Current Centric MOSFET or JFET or Bipolar Matcher/Measurer

There've been some ideas about DIY MOSFET (and other gain device) matching. Nelson Pass has written a couple of articles:

The second of these pieces goes well beyond the goals of this project. The circuits from the first are quick for measurements such as: "for each of these MOSFETs what's the drain current for a specified gate source voltage?", but slower for measurements such as: "for each of these MOSFETs what's the gate source voltage for a specified drain current?" Since in the latter case for every MOSFET in turn a pot must be adjusted until a meter reads the desired current before the gate source voltage can be measured, while in the former case the pot can be set once for all the MOSFETs.

I designed this circuit so that when a MOSFET (or JFET or bipolar) is plugged in, an attached multimeter automatically reads the gate source voltage required for a previously set drain current. In particular, the pot adjusting the drain (or emitter) current is only set once, at the start of measuring a whole batch of MOSFETs.

Ther're no special requirements for the opamps, TL071 symbols just happened to be handy when I drew the circuit. When I built it I used a TL072, and many other general purpose opamps will also work.

The upper half of the circuit (with test device Q1) is for N-channel FETs and NPNs, and the lower half (with Q2) is for P-channel FETs and PNPs. Both halves work the same way. The opamp's configured as a follower. By negative feedback it adjusts the voltage at the test device's gate or base to be such that the voltage at its source or emitter is the same as the voltage at the opamp's non-inverting input, which is set by the pot. Since this voltage is also the voltage across the load resistors (R3, R6 & R9 or R4, R8 & R10) the setting of the pot also determines the source or emitter current of the device being measured.

The switches allow the load resistance to be reduced so that high drain or emitter currents can be used without the load resistors' overheating. Also the circuit can be run from bench supplies, so that the rail voltages can be adjusted to keep power dissipation under control in the device being measured.

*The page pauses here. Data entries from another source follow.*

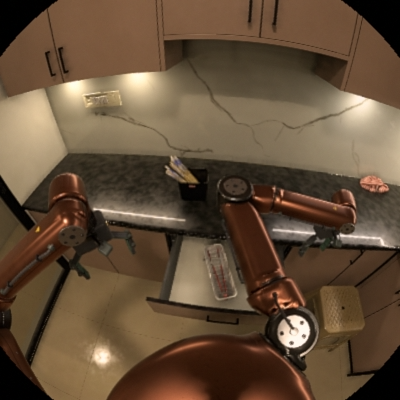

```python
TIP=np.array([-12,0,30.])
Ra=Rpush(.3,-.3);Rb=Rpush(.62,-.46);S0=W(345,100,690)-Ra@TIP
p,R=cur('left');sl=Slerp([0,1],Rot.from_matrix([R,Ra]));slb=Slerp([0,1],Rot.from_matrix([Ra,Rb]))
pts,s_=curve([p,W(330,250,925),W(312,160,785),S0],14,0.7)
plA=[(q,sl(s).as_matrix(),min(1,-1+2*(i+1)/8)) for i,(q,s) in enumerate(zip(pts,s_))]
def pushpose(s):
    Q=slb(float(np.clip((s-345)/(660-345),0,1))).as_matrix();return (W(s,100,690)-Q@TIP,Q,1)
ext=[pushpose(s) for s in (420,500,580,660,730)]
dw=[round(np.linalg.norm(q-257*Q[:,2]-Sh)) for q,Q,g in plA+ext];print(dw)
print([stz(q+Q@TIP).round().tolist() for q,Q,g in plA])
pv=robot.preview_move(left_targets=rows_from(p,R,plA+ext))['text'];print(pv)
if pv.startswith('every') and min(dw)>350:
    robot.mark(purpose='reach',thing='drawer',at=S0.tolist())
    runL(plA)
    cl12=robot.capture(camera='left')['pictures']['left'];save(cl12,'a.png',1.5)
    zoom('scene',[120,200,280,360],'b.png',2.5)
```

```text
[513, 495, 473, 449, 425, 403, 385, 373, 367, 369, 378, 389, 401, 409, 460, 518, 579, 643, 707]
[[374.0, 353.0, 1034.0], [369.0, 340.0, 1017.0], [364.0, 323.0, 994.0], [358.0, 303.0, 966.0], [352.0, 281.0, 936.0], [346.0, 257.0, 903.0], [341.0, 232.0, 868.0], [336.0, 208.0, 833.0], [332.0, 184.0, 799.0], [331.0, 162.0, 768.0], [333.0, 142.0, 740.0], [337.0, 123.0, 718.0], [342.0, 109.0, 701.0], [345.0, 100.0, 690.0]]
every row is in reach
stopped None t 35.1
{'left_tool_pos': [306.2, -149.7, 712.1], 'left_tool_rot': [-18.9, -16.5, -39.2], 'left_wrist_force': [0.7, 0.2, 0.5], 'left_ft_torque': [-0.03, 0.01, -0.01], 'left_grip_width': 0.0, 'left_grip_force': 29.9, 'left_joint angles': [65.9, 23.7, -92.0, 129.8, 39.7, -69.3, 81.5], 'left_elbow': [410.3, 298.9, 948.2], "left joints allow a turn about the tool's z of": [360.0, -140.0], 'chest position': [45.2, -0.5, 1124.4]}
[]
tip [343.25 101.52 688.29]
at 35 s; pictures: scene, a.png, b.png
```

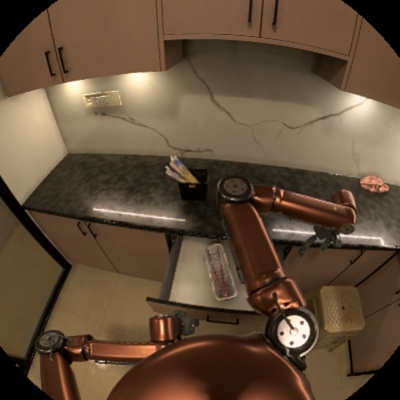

For N-channel FETs or NPNs measure the voltage from point A to point B to get Vgs or Vbe. The voltage across the load resistor can be measured form point B to point C. It's (of course) related to the drain or emitter current by ohm's law and the value of the load resistance. So to have the most accurate knowledge of drain/emitter current, measure the load resistance first.

Similarly for P-channel FETs or PNPs the voltage from point D to point E is Vgs or Vbe, and the voltage from point C to point D is the voltage across the load resistance, etc.